I guess I would say that the conversation has, in fact, already irrevocably veered.
It is one thing to assert that, say, a Nestorian Christology could just as well have developed as the Chalcedonian. Obviously the Nestorians have been going strong for a millenium and a half. But I don't see in Newman's idea any hint that a "re-do" can be in order, that a long-standing decision against Nestorianism can be reversed simply because it might have developed otherwise.
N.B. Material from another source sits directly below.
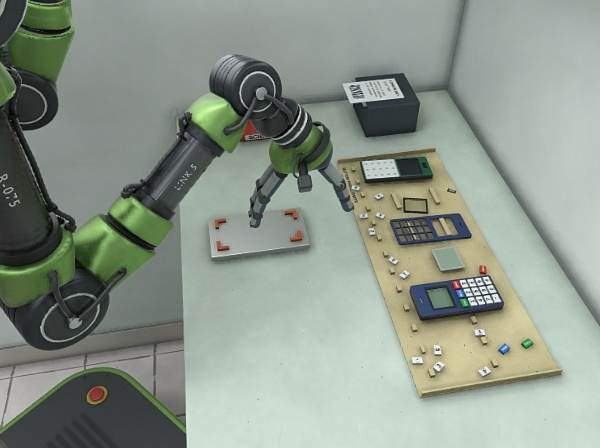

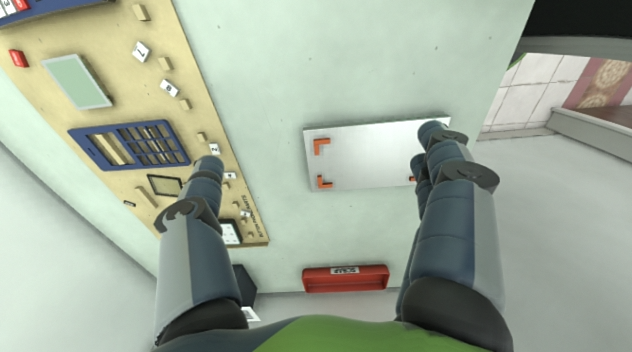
Obviously Protestants and Catholics have been diverging in our understanding of marriage since the Reformation. But, in our own lifetimes, the Church has declared, in the Second Vatican Council, in Gaudium et Spes, that marriage is of divine institution, that it is a relationship of a man and a woman ordered to procreation, and that it is by its nature dissolvable only by death. These propositions, having been re-affirmed by the highest authority in the Church, seem to me to be now beyond any "veering" toward their repudiation, at least under any acceptable theory of the development of doctrine.
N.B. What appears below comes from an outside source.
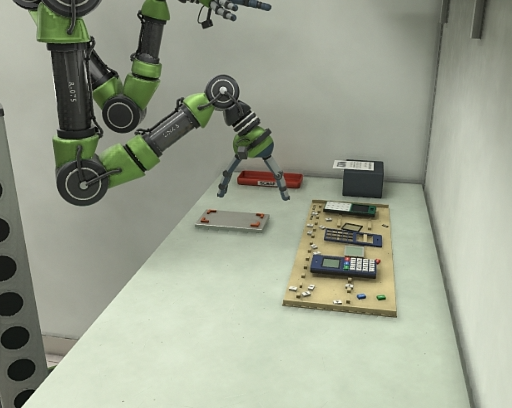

I think Pope Francis is to be commended for seeking the best possible pastoral approach to those persons unwilling or unable to receive the Church's teaching on marrige and chastity. The synod was widely reported, of course, as an assembly considering reversing Church teaching. I can't say, of course, that anything won't happen in the future, and I can only judge the pope's "real" intentions by what he says in public. But I think much of the media sound and fury--both secular and religious--missed the mark. Douthat's suggestion that tradionalist Catholics need to somehow defend tradition against the pope seemed to me to be based on such a misperception.
Right, I don't think I was clear in the marriage example. I was giving two separate examples, not suggesting that either path could be taken at any point. I was instead offering two possible streams that the tradition could take.
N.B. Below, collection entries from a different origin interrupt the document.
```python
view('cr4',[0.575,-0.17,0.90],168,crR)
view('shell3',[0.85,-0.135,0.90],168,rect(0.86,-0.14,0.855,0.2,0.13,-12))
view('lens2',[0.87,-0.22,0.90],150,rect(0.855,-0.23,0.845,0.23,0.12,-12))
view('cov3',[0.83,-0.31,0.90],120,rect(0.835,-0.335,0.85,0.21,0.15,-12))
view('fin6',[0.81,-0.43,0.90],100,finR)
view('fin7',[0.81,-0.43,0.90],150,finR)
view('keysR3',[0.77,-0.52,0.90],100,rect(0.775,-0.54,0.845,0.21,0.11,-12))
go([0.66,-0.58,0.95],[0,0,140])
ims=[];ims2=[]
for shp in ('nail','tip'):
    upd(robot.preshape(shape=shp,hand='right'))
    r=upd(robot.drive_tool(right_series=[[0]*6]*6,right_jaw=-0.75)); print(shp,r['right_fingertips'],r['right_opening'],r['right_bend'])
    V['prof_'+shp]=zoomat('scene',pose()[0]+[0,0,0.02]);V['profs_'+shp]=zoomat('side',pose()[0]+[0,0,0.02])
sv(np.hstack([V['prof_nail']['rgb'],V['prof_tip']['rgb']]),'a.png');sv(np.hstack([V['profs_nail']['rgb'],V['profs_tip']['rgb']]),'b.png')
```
If I may offer an analogy from law, it's like the evolution of the common law as described by John Jay Osborn in "The Associates":
"Back in the dusty pages of a volume from 1899, you'll find an egg, ready to hatch, some judge with a new idea. In 1900, you'll find a case where the idea has broken out of its shell. It's sitting there, a sentence, words, a definitive statement, a rule. You catch glimpses of the rule as it flashes through the cases. . . . As it flashes through the cases, you see the rule grow or diminish. Say it grows. The descriptive side enlarges. More and more activity comes under the kind of conduct it outlines. "Do not discriminate." All right, what's discriminate, against whom, for what reasons? You start maybe with blacks, and a hundred years later everyone is included in the description--do not discriminate against the handicapped, women, homosexuals, children, the aged."
Sometimes, of course, the idea does not develop, but dies--as Newman acknowledges in chapter 1. Now, I agree with you that the Roman Catholic Church is increasingly unlikely with every step they take in reifying its existing tradition to change it, but it's only increasingly improbable, not impossible for it to do so. And there are, as I pointed in the original post, examples of long-standing traditions being scragged even as to ethics--usury (after a millennium) and abortion stand out as examples where moral positions of the Church have been reversed. (The sacralization of marriage from St Paul's grudging concession that it "it is better to marry than to burn" is a fairly strong example of the tradition overwhelming the scripture, to use Anglican terms.)
But again, I think that viewing accommodation for same-sex marriage as the "opposite" of the current doctrine is a bit stronger than the evidence permits. Same-sex marriages need not invalidate the understanding of marriage, but extend it, just as marriage between a man and a woman beyond child-bearing would, beyond one of its rationales.